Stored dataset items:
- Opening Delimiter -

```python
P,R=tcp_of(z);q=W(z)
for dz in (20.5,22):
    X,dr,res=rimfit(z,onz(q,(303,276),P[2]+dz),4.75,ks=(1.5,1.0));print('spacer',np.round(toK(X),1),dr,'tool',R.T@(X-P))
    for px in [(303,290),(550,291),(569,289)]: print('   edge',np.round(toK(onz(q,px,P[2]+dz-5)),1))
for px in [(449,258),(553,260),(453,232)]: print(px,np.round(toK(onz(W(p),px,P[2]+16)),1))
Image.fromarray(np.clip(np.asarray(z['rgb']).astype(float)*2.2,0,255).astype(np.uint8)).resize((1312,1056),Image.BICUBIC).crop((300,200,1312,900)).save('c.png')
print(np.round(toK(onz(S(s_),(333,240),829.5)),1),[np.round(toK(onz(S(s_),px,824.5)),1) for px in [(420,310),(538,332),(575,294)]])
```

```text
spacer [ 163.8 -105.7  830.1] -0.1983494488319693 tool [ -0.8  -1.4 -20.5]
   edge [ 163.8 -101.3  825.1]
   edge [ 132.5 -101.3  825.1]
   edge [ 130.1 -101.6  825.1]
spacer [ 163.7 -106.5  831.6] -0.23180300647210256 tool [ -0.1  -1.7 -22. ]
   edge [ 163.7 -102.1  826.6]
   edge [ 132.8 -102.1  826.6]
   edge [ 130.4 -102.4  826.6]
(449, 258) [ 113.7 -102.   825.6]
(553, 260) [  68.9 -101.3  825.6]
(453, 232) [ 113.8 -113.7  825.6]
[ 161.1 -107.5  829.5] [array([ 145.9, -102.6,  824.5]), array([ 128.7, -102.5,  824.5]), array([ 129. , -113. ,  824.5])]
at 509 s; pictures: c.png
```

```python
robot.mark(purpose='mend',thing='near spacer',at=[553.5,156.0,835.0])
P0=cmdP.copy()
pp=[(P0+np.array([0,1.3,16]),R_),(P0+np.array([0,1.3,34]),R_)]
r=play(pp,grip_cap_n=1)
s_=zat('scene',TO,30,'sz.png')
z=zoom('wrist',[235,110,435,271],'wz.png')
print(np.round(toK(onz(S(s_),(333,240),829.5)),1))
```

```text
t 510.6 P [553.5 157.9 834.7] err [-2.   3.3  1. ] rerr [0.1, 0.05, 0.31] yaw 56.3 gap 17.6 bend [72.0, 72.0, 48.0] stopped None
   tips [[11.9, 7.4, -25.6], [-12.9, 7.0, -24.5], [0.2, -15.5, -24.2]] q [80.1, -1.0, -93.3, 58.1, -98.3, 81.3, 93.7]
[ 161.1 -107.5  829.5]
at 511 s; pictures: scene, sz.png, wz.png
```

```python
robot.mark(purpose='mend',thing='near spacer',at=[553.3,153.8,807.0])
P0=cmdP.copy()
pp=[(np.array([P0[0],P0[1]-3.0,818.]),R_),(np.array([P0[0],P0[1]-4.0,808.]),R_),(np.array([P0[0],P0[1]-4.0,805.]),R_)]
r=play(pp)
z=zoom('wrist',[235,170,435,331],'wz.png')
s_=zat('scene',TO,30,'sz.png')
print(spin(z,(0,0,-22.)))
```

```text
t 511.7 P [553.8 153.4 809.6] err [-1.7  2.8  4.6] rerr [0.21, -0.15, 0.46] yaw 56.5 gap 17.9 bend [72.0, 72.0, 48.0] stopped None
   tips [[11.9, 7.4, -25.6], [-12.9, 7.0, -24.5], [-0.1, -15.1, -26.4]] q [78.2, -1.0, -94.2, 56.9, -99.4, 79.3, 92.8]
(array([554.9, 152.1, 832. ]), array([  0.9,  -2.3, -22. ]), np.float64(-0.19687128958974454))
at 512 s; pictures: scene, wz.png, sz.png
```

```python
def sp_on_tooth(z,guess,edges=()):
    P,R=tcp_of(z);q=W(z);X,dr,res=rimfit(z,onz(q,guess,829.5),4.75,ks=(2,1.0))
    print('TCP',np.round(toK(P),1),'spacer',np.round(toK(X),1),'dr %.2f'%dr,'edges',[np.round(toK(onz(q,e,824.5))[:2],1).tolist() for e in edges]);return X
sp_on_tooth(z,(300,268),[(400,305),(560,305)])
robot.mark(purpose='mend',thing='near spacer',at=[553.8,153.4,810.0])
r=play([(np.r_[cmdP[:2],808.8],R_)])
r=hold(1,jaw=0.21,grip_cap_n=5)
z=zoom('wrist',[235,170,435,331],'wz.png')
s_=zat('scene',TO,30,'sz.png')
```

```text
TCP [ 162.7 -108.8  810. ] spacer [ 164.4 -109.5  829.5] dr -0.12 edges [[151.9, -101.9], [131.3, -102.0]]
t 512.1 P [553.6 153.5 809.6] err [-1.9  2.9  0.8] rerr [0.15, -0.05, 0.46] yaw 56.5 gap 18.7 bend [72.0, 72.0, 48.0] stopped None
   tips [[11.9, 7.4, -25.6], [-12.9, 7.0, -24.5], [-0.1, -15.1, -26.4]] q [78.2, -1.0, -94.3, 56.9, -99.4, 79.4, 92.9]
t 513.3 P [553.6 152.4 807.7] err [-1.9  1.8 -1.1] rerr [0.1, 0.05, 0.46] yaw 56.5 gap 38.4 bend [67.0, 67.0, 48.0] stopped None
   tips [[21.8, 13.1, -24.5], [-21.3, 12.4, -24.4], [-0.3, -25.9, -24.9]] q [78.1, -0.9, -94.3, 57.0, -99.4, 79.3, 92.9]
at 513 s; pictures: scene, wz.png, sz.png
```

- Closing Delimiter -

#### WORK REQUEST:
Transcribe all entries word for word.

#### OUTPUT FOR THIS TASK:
```python
P,R=tcp_of(z);q=W(z)
for dz in (20.5,22):
    X,dr,res=rimfit(z,onz(q,(303,276),P[2]+dz),4.75,ks=(1.5,1.0));print('spacer',np.round(toK(X),1),dr,'tool',R.T@(X-P))
    for px in [(303,290),(550,291),(569,289)]: print('   edge',np.round(toK(onz(q,px,P[2]+dz-5)),1))
for px in [(449,258),(553,260),(453,232)]: print(px,np.round(toK(onz(W(p),px,P[2]+16)),1))
Image.fromarray(np.clip(np.asarray(z['rgb']).astype(float)*2.2,0,255).astype(np.uint8)).resize((1312,1056),Image.BICUBIC).crop((300,200,1312,900)).save('c.png')
print(np.round(toK(onz(S(s_),(333,240),829.5)),1),[np.round(toK(onz(S(s_),px,824.5)),1) for px in [(420,310),(538,332),(575,294)]])
```

```text
spacer [ 163.8 -105.7  830.1] -0.1983494488319693 tool [ -0.8  -1.4 -20.5]
   edge [ 163.8 -101.3  825.1]
   edge [ 132.5 -101.3  825.1]
   edge [ 130.1 -101.6  825.1]
spacer [ 163.7 -106.5  831.6] -0.23180300647210256 tool [ -0.1  -1.7 -22. ]
   edge [ 163.7 -102.1  826.6]
   edge [ 132.8 -102.1  826.6]
   edge [ 130.4 -102.4  826.6]
(449, 258) [ 113.7 -102.   825.6]
(553, 260) [  68.9 -101.3  825.6]
(453, 232) [ 113.8 -113.7  825.6]
[ 161.1 -107.5  829.5] [array([ 145.9, -102.6,  824.5]), array([ 128.7, -102.5,  824.5]), array([ 129. , -113. ,  824.5])]
at 509 s; pictures: c.png
```

```python
robot.mark(purpose='mend',thing='near spacer',at=[553.5,156.0,835.0])
P0=cmdP.copy()
pp=[(P0+np.array([0,1.3,16]),R_),(P0+np.array([0,1.3,34]),R_)]
r=play(pp,grip_cap_n=1)
s_=zat('scene',TO,30,'sz.png')
z=zoom('wrist',[235,110,435,271],'wz.png')
print(np.round(toK(onz(S(s_),(333,240),829.5)),1))
```

```text
t 510.6 P [553.5 157.9 834.7] err [-2.   3.3  1. ] rerr [0.1, 0.05, 0.31] yaw 56.3 gap 17.6 bend [72.0, 72.0, 48.0] stopped None
   tips [[11.9, 7.4, -25.6], [-12.9, 7.0, -24.5], [0.2, -15.5, -24.2]] q [80.1, -1.0, -93.3, 58.1, -98.3, 81.3, 93.7]
[ 161.1 -107.5  829.5]
at 511 s; pictures: scene, sz.png, wz.png
```

```python
robot.mark(purpose='mend',thing='near spacer',at=[553.3,153.8,807.0])
P0=cmdP.copy()
pp=[(np.array([P0[0],P0[1]-3.0,818.]),R_),(np.array([P0[0],P0[1]-4.0,808.]),R_),(np.array([P0[0],P0[1]-4.0,805.]),R_)]
r=play(pp)
z=zoom('wrist',[235,170,435,331],'wz.png')
s_=zat('scene',TO,30,'sz.png')
print(spin(z,(0,0,-22.)))
```

```text
t 511.7 P [553.8 153.4 809.6] err [-1.7  2.8  4.6] rerr [0.21, -0.15, 0.46] yaw 56.5 gap 17.9 bend [72.0, 72.0, 48.0] stopped None
   tips [[11.9, 7.4, -25.6], [-12.9, 7.0, -24.5], [-0.1, -15.1, -26.4]] q [78.2, -1.0, -94.2, 56.9, -99.4, 79.3, 92.8]
(array([554.9, 152.1, 832. ]), array([  0.9,  -2.3, -22. ]), np.float64(-0.19687128958974454))
at 512 s; pictures: scene, wz.png, sz.png
```

```python
def sp_on_tooth(z,guess,edges=()):
    P,R=tcp_of(z);q=W(z);X,dr,res=rimfit(z,onz(q,guess,829.5),4.75,ks=(2,1.0))
    print('TCP',np.round(toK(P),1),'spacer',np.round(toK(X),1),'dr %.2f'%dr,'edges',[np.round(toK(onz(q,e,824.5))[:2],1).tolist() for e in edges]);return X
sp_on_tooth(z,(300,268),[(400,305),(560,305)])
robot.mark(purpose='mend',thing='near spacer',at=[553.8,153.4,810.0])
r=play([(np.r_[cmdP[:2],808.8],R_)])
r=hold(1,jaw=0.21,grip_cap_n=5)
z=zoom('wrist',[235,170,435,331],'wz.png')
s_=zat('scene',TO,30,'sz.png')
```

```text
TCP [ 162.7 -108.8  810. ] spacer [ 164.4 -109.5  829.5] dr -0.12 edges [[151.9, -101.9], [131.3, -102.0]]
t 512.1 P [553.6 153.5 809.6] err [-1.9  2.9  0.8] rerr [0.15, -0.05, 0.46] yaw 56.5 gap 18.7 bend [72.0, 72.0, 48.0] stopped None
   tips [[11.9, 7.4, -25.6], [-12.9, 7.0, -24.5], [-0.1, -15.1, -26.4]] q [78.2, -1.0, -94.3, 56.9, -99.4, 79.4, 92.9]
t 513.3 P [553.6 152.4 807.7] err [-1.9  1.8 -1.1] rerr [0.1, 0.05, 0.46] yaw 56.5 gap 38.4 bend [67.0, 67.0, 48.0] stopped None
   tips [[21.8, 13.1, -24.5], [-21.3, 12.4, -24.4], [-0.3, -25.9, -24.9]] q [78.1, -0.9, -94.3, 57.0, -99.4, 79.3, 92.9]
at 513 s; pictures: scene, wz.png, sz.png
```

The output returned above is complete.